Just before being rewarded by the king for heroism, Jack is rudely awakened when Donald breaks a vase over his head. A second blow to the head from Dinkle returns Jack to his dream state.

Jack and the Beanstalk, without its copyrighted music

==Cast==
- Bud Abbott as Mr. Dinkle/Mr. Dinklepuss
- Lou Costello as Jack/Jack Strong
- Dorothy Ford as Receptionist/Polly
- Buddy Baer as Police Sergeant Riley/Giant
- Shaye Cogan as Eloise Larkin/Princess Eloise
- David Stollery as Donald Larkin
- James Alexander as Arthur/Prince Arthur
- Barbara Brown as Mrs. Strong
- William Farnum as King
- Arthur Shields as Patrick the Harp
- Johnny Conrad and Dancers
Mel Blanc provides the voices of the woodland animals of the giant's land.

==Production==
Lou Costello conceived of the idea for Jack and the Beanstalk in order to appeal to children and also to shed a common criticism that he and Bud Abbott had been repeatedly regurgitating stale comedy routines. The story had been brought to the screen as a feature film only once before, as a silent film in 1917. Abbott and Costello researched the fairy tale and discovered at least five separate versions in circulation, which provided them with expanded opportunities for story ideas.
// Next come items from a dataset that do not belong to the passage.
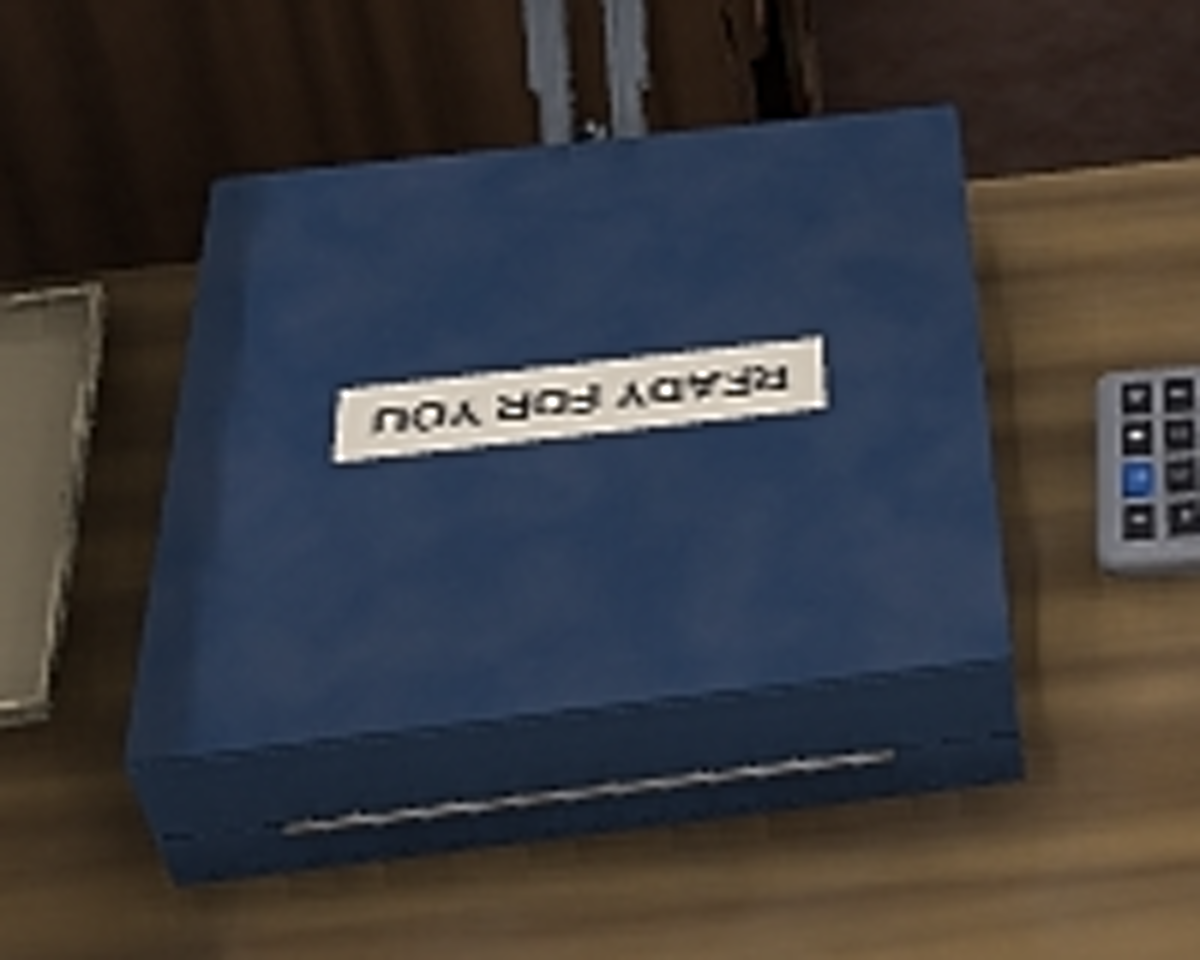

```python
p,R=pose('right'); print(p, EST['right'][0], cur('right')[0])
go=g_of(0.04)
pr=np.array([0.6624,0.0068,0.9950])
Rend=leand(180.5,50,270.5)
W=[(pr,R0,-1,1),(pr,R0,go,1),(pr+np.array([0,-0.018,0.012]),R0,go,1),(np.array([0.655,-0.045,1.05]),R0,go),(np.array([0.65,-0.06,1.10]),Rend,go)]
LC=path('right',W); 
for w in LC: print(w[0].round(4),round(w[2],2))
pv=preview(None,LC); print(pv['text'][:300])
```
When Universal-International refused to finance the color photography of the film, Abbott and Costello, whose contract allowed them one independent film per year, produced the film through Costello's company, Exclusive Productions. Warner Bros. distributed the film but did not provide financing or production services.

Jack and the Beanstalk was filmed from July 9 through August 2, 1951 at Hal Roach Studios using sets from Joan of Arc (1948).

Before the film's release, Abbott and Costello excised more than 26 minutes, a total of $50,000 worth of production. Some sequences were cut because the team had inadvertently reverted to some tired old lines and gags.

As with The Wizard of Oz, the film's opening and closing segments are presented in sepia tone, although many DVD releases present the sequences in black-and-white. The main portion of the film was filmed in Eastmancolor and presented in the SuperCinecolor process.

==Music==
Songs written by Lester Lee and Bob Russell:

- "Darlene"
- "Jack and the Beanstalk"
- "I Fear Nothing"
- "Dreamer's Cloth"
- "He Never Looked Better in His Life"

A soundtrack album, including songs and dialogue, was released by Decca Records on June 9, 1952.

==Release==
RKO Radio Pictures acquired the film in the late 1950s and rereleased it in 1960.

== Reception ==
In a contemporary review for The New York Times, critic Oscar Godbout wrote: "[T]he spotlight is on the pratfalls and mayhem that Abbott and Costello concoct. They have not refined their particular brand of slapstick to any great degree, and the marked improvement can be traced mainly to their choice of a story. While the pair have turned out a film that falls far short of distinguished slapstick comedy, they deserve a plaudit or two for leaving behind the dreary routine of inane stories and meaningless antics. Stay with it, boys, you're gaining."

== Legacy ==
RKO attempted to renew the film's copyright in 1980, but as Jack and the Beanstalk was first copyrighted in 1951, the renewal should have occurred in 1979, 28 years after the original copyright. As a result, the film entered the public domain.

==Home media==
As the film is in the public domain, Jack and the Beanstalk has been released multiple times in VHS and DVD formats by several companies. It was released on Blu-ray in 2008, 2015 and 2020. In 2020, a Kickstarter campaign to fund a Blu-ray restoration reached its $7,500 goal in two hours. ClassicFlix released the restoration on Blu-ray and DVD on July 26, 2022 in commemoration of the film's 70th anniversary.